There are occasions, though, where the hiring seems less based on obtaining the person’s expertise and more an effort to ‘buy’ goodwill–to put a ‘human face’ onto the big soulless corporation. Oh not because the company is going to stop being big. Or soulless. It will just seem less so because Jack (whom we love) or Judy (whom we respect beyond all measure) now works for the company. Now, when we say the company sucks, we’re saying our friends suck.

Weblogging is also a popular approach with these companies, as is the use of other social media. Look, it has weblogs. Look, it goes to the ‘unconferences’. Look, it has podcasts, and vidcasts. The company invests time and energy for the ‘greater good’; provides APIs and data web services; even open sources fragments of its technology–all of which demonstrates that the company is part of us. It ‘gets it’.

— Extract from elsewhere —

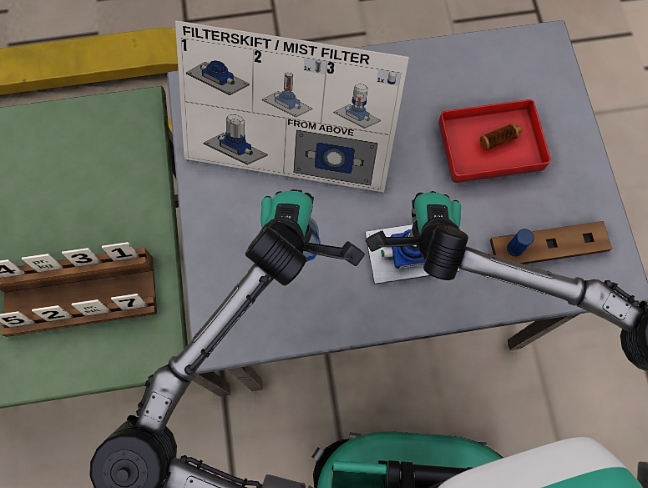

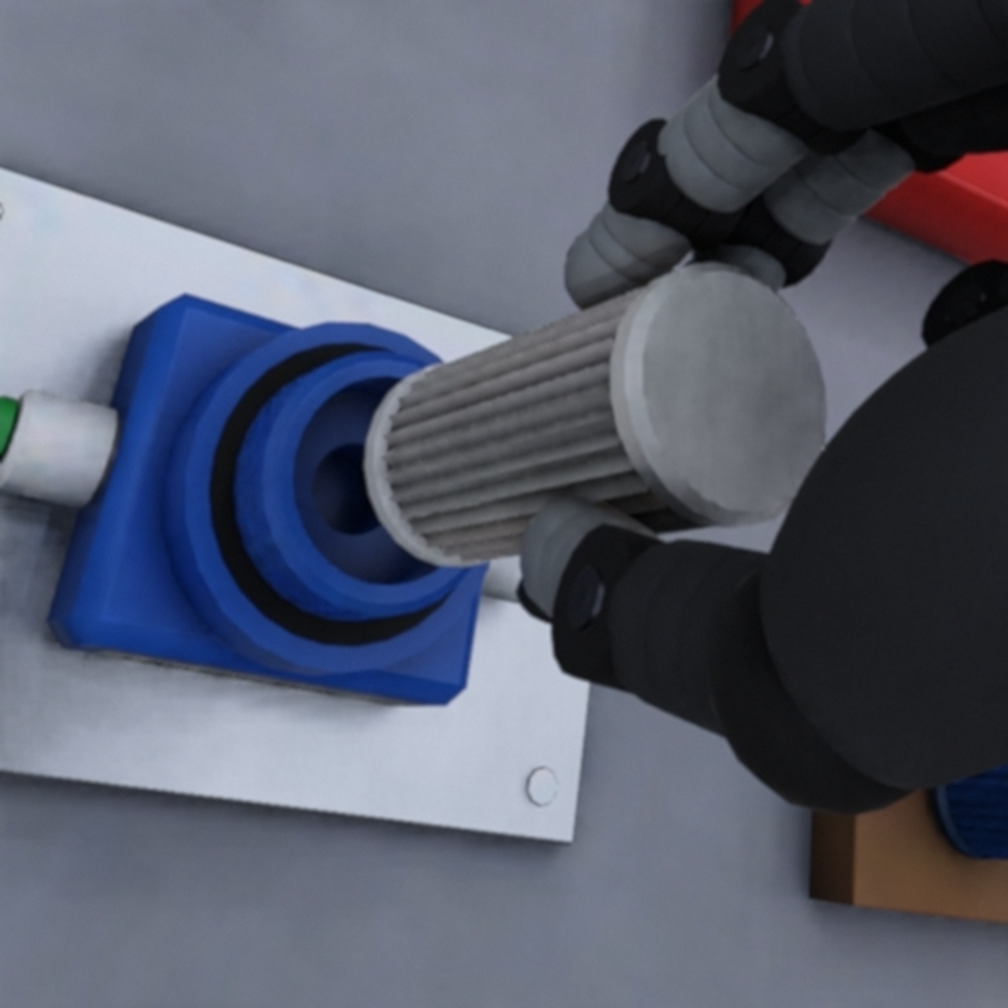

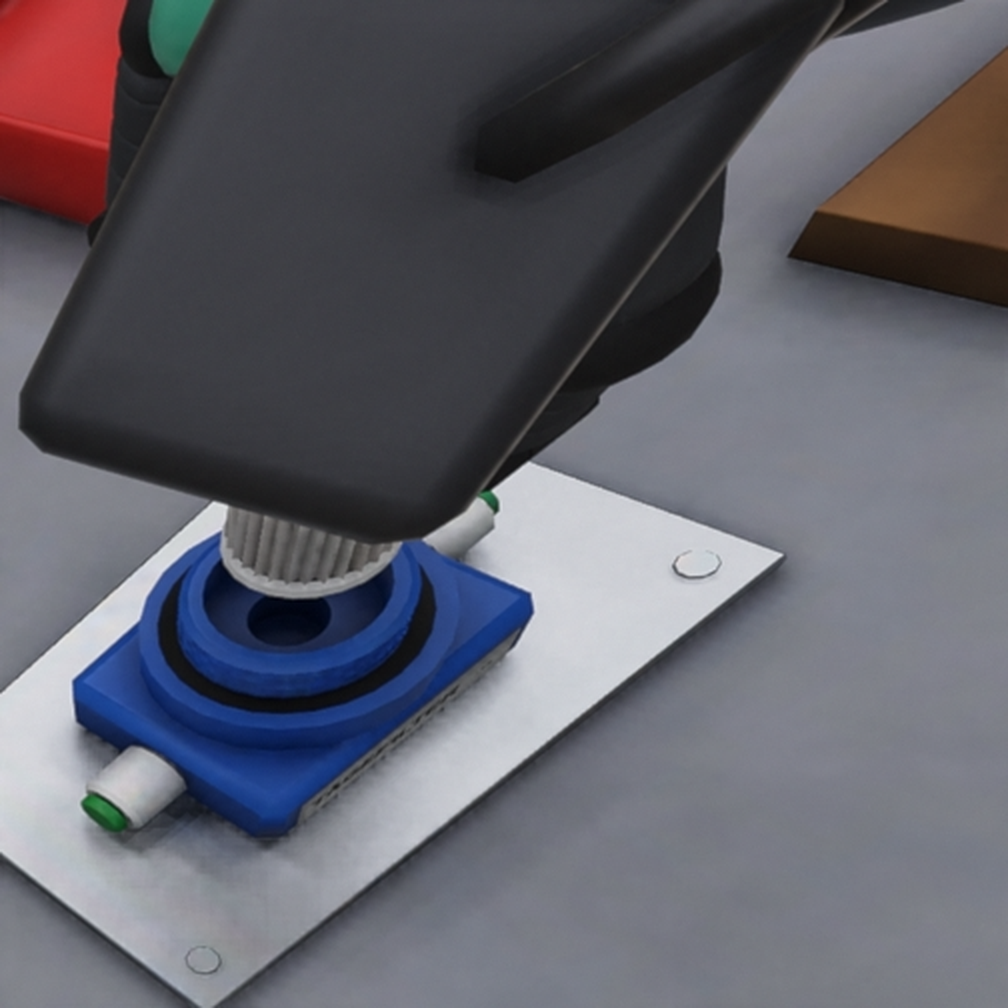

It’s a familiar approach, too, but I couldn’t figure out what was so familiar about it until it came to me this morning, while I was on my second cup of coffee.

When I was very young, I and my brother used to visit my aunt and uncle in Seattle every summer, and my uncle would take us to the zoo. This was back when the zoo was just starting to add natural habitats, and at the time, most of the animals were still in the large cages with iron bars and glass fronts. It wasn’t a good place for the animals, but it did allow visitors to get closer to the animals.

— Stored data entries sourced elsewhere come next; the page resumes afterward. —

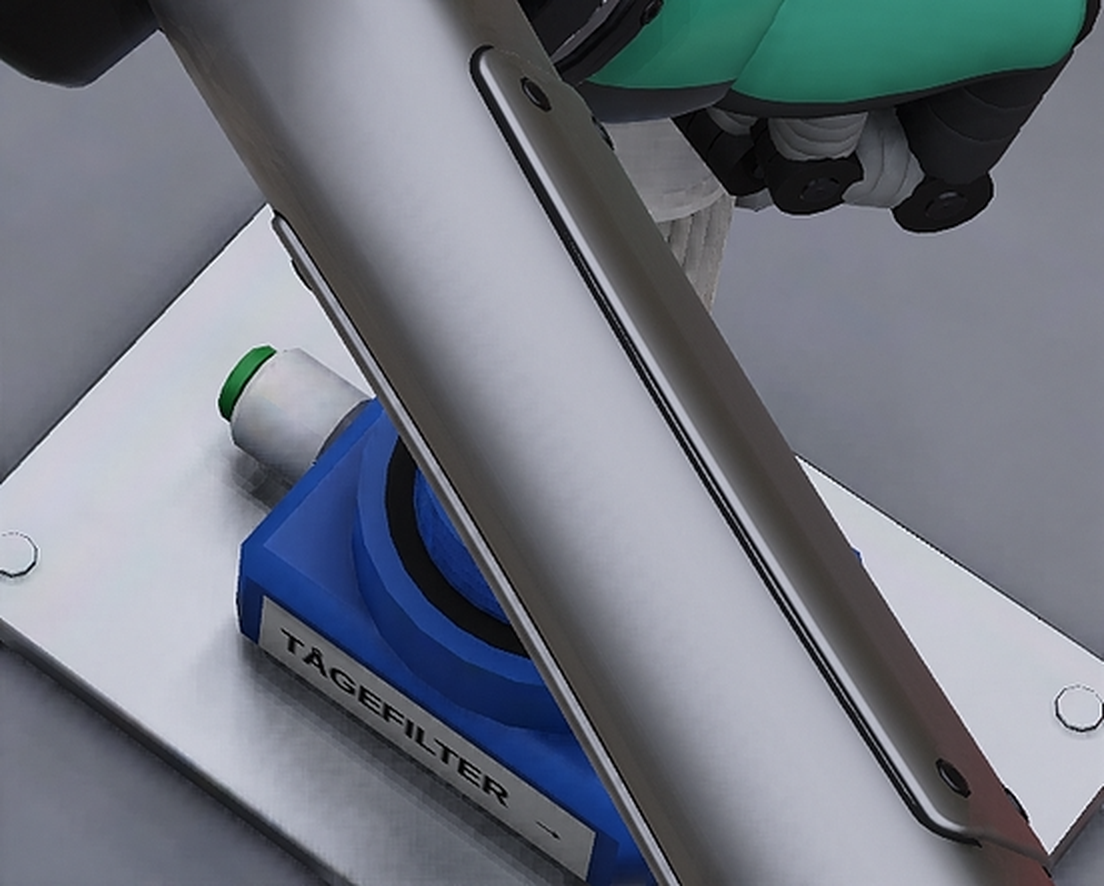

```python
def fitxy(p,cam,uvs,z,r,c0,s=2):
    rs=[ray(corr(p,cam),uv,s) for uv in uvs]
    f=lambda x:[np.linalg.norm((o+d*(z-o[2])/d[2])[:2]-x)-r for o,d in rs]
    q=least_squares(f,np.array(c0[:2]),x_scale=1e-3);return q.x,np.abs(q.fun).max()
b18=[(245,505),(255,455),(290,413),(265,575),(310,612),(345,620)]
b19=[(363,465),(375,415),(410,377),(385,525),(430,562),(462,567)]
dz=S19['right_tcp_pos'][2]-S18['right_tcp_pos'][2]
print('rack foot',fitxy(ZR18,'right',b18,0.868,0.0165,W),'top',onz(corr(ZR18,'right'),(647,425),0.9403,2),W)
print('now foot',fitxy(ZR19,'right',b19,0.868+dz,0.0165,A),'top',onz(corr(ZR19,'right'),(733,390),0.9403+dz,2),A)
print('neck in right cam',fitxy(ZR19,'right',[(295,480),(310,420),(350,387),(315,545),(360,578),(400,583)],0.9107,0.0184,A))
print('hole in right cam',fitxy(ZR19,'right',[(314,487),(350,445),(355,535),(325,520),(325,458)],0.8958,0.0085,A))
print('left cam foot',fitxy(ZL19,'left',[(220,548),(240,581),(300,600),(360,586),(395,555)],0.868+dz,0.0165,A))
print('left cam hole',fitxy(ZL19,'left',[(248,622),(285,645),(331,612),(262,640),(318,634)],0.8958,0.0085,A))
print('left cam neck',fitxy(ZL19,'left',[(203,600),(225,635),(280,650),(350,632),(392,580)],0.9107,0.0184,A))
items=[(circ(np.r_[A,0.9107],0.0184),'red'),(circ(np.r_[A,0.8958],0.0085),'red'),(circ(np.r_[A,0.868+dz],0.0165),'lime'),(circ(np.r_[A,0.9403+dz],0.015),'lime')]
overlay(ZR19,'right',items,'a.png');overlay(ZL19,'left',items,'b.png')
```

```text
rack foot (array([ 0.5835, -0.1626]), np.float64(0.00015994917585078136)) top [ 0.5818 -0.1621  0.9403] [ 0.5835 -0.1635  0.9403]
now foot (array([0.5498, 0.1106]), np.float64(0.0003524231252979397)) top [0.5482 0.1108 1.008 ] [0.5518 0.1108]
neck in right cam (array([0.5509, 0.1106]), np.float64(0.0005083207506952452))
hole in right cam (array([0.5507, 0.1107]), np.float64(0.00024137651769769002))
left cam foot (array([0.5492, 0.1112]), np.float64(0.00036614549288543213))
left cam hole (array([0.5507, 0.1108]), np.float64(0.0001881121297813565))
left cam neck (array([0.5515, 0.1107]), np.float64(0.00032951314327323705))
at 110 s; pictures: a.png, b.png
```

One summer, there was this tiger that was about a year old that was quite popular with visitors. I can’t remember its name, but I remember the tiger quite clearly. Beautiful creature and very engaged with the visitors on the other side of the glass. What was interesting, though, was how it reacted to me when we visited.

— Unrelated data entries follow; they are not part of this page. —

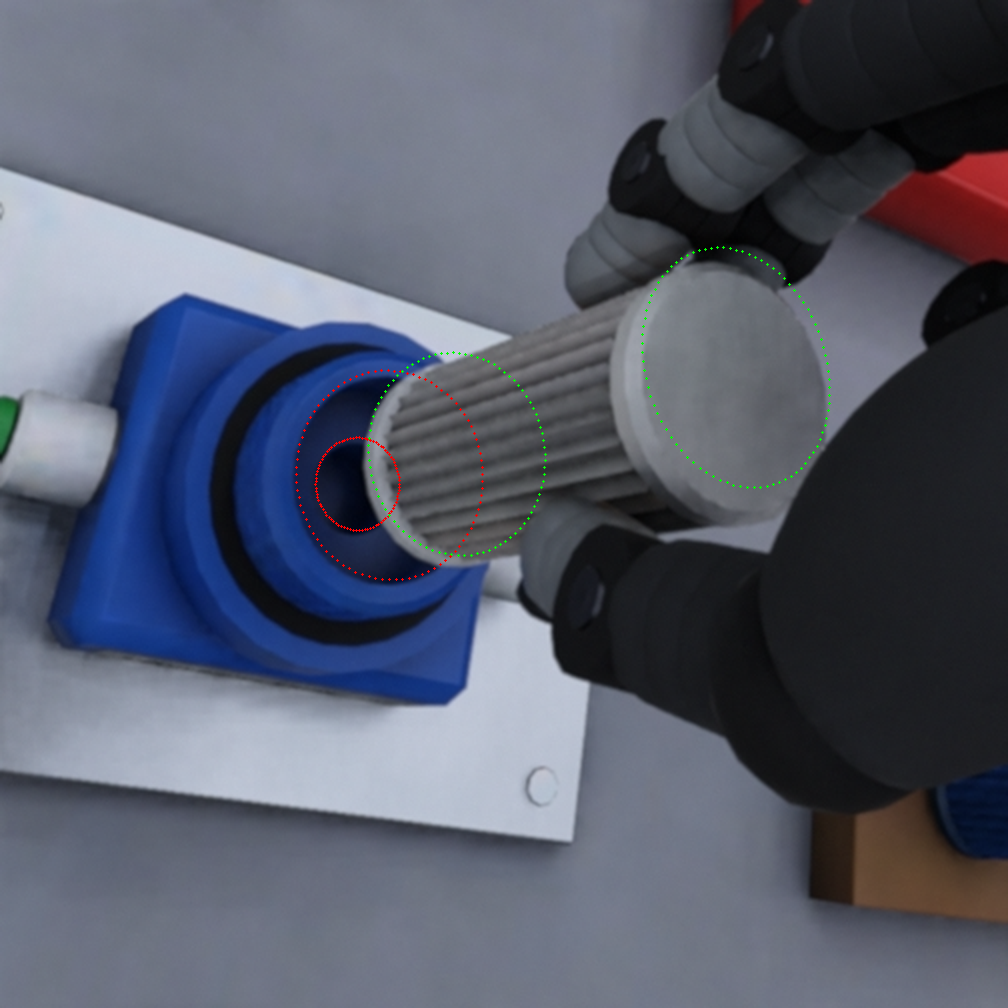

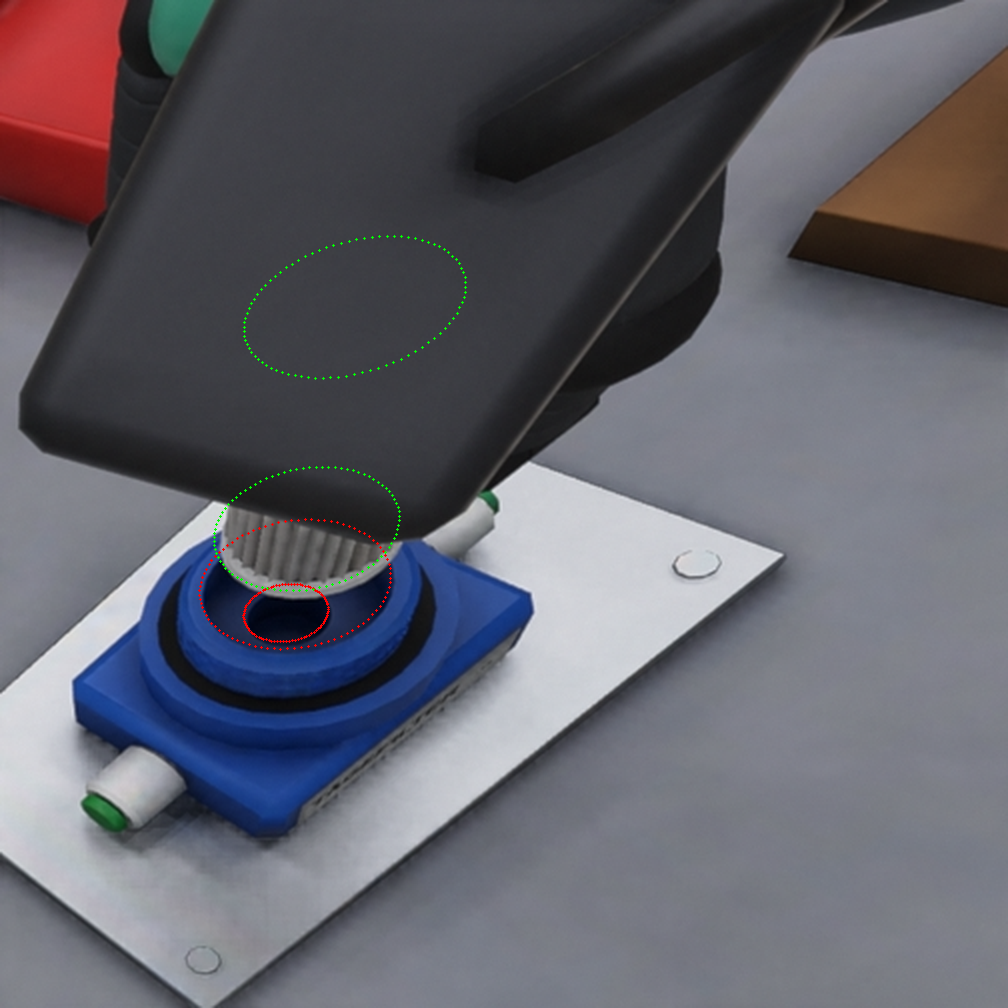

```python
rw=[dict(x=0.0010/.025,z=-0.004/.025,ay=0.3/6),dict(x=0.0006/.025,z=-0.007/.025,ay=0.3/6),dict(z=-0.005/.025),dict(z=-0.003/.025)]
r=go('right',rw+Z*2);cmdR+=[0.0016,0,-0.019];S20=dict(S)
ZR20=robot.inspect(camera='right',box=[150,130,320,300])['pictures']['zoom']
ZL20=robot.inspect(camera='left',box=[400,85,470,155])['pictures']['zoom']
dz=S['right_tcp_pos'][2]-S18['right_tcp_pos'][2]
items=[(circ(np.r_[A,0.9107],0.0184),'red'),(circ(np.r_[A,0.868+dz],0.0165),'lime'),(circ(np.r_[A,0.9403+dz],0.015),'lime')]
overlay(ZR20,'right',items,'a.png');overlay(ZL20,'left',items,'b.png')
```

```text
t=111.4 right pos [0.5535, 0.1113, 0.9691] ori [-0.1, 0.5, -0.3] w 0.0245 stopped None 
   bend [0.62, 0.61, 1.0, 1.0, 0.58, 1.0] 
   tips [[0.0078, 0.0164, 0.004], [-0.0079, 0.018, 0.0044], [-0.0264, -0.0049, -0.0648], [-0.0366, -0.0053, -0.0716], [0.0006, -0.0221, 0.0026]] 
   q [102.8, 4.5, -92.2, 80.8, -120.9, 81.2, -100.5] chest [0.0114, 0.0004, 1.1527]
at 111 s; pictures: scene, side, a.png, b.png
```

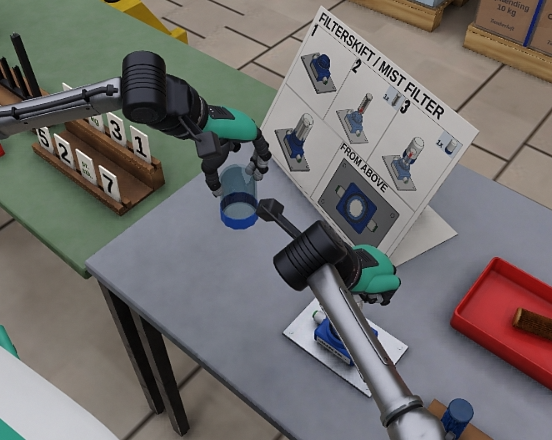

As soon as I appeared in front of the glass, the tiger’s focus became riveted on me. It wouldn’t look at anyone else, and its eyes would track me as I moved back and forth in front of the glass. My uncle even made a comment about it. “Looks like you got a new friend, Michelle”, he said (Michelle being the name I was born with before that damn Beatles song killed any fondness I ever had for it). It did seem, as my uncle noted, that the young tiger really was interested in me.

For the rest of the summer I would beg to visit the zoo and each time, the tiger’s attention would, again, become fixed on me. I grew to have a real fondness for that creature, and would later brag that I had a ‘special’ gift with animals and tell the story about the tiger and its special interest in me. He was my friend, I would tell people, and I really believe it.

Of course, as I got older and a lot less self-centered, or perhaps a lot less self-deceiving, I grew to realize that the tiger wasn’t interested in me because it liked me, or wanted to be my friend. It was interested in me because I was the same size as the deer, bison young, wild pigs, and other beasts of the jungles and forests that served as food for that type of cat.

In other words, the tiger didn’t see me as friend. It saw me as prey.

Just something that came to me today, on my second cup of coffee.